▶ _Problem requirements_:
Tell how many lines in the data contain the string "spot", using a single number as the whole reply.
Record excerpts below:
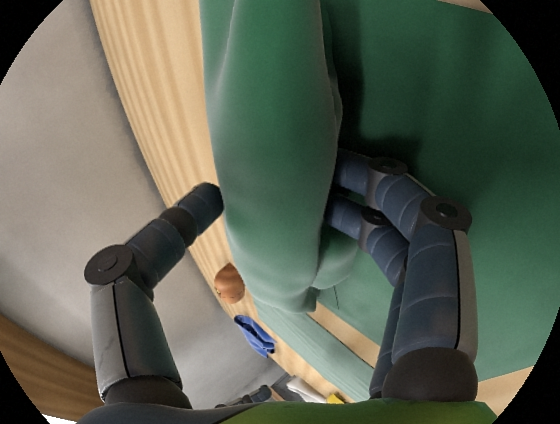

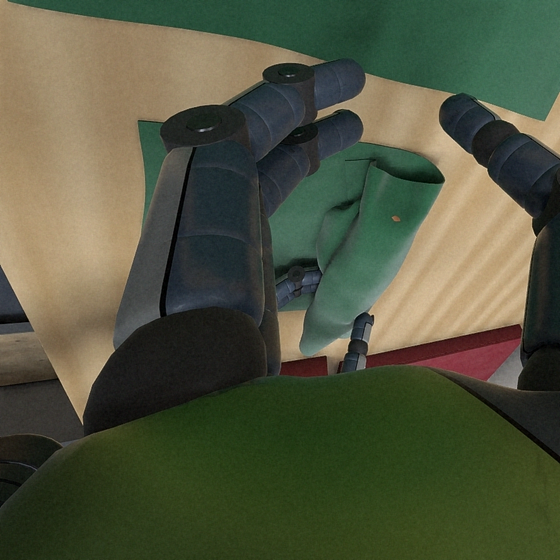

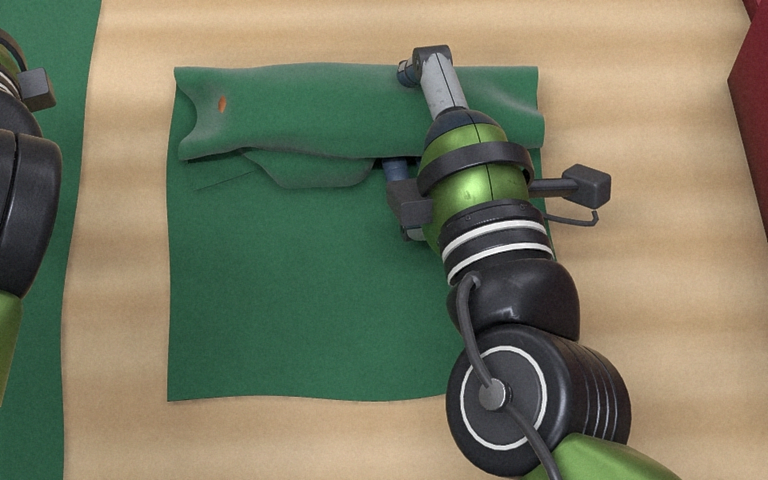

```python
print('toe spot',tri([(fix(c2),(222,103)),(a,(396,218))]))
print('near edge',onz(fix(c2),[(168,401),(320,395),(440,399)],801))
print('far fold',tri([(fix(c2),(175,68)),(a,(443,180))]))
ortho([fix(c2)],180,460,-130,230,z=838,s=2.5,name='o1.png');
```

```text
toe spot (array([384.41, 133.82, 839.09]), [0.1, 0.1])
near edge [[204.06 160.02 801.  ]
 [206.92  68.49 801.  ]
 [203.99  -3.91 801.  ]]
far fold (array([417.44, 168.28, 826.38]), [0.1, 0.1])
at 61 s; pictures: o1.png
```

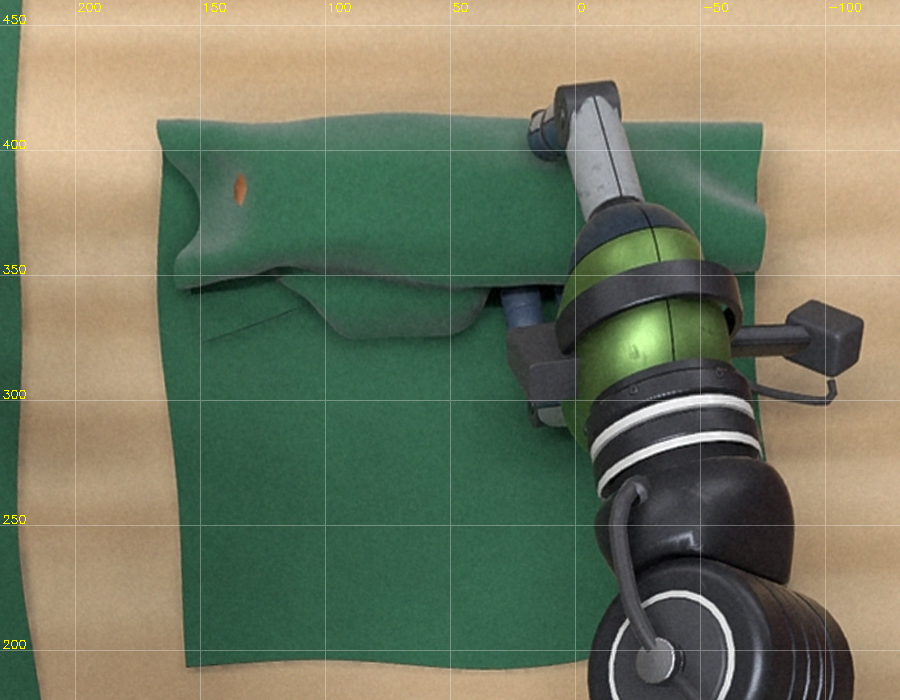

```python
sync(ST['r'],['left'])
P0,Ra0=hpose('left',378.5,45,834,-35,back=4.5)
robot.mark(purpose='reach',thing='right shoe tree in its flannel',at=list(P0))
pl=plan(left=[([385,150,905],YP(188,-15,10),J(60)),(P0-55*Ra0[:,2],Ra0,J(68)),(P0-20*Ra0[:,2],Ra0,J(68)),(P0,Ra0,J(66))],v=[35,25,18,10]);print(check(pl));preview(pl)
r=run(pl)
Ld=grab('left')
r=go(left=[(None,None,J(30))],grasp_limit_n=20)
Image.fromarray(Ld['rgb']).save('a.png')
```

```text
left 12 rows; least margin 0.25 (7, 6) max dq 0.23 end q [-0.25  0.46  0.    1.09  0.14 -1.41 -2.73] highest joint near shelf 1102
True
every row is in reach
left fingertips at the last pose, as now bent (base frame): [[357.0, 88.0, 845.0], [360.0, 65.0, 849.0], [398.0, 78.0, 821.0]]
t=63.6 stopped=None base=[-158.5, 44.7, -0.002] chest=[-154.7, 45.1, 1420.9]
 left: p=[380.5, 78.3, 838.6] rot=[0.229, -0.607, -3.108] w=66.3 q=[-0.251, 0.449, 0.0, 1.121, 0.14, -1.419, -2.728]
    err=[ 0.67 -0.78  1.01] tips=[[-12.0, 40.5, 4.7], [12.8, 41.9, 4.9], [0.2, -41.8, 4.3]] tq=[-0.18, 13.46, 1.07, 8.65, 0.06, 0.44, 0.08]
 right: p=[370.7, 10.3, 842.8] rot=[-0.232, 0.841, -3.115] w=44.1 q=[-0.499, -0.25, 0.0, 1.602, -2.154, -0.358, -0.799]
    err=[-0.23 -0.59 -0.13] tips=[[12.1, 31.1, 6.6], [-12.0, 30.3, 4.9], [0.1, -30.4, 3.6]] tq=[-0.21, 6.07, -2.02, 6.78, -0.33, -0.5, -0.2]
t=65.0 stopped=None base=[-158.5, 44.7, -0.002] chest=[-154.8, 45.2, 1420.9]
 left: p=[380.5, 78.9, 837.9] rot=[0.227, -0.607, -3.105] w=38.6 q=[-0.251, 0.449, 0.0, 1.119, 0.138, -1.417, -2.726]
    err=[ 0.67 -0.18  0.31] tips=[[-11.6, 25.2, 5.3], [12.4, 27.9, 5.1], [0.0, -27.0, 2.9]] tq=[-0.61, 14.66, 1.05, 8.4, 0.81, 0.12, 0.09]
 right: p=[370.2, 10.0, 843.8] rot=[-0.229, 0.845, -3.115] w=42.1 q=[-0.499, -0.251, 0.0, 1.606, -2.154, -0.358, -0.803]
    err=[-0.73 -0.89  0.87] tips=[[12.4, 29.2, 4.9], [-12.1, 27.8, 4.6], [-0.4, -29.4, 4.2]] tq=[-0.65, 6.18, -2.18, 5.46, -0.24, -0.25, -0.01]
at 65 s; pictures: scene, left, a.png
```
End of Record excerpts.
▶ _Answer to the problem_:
2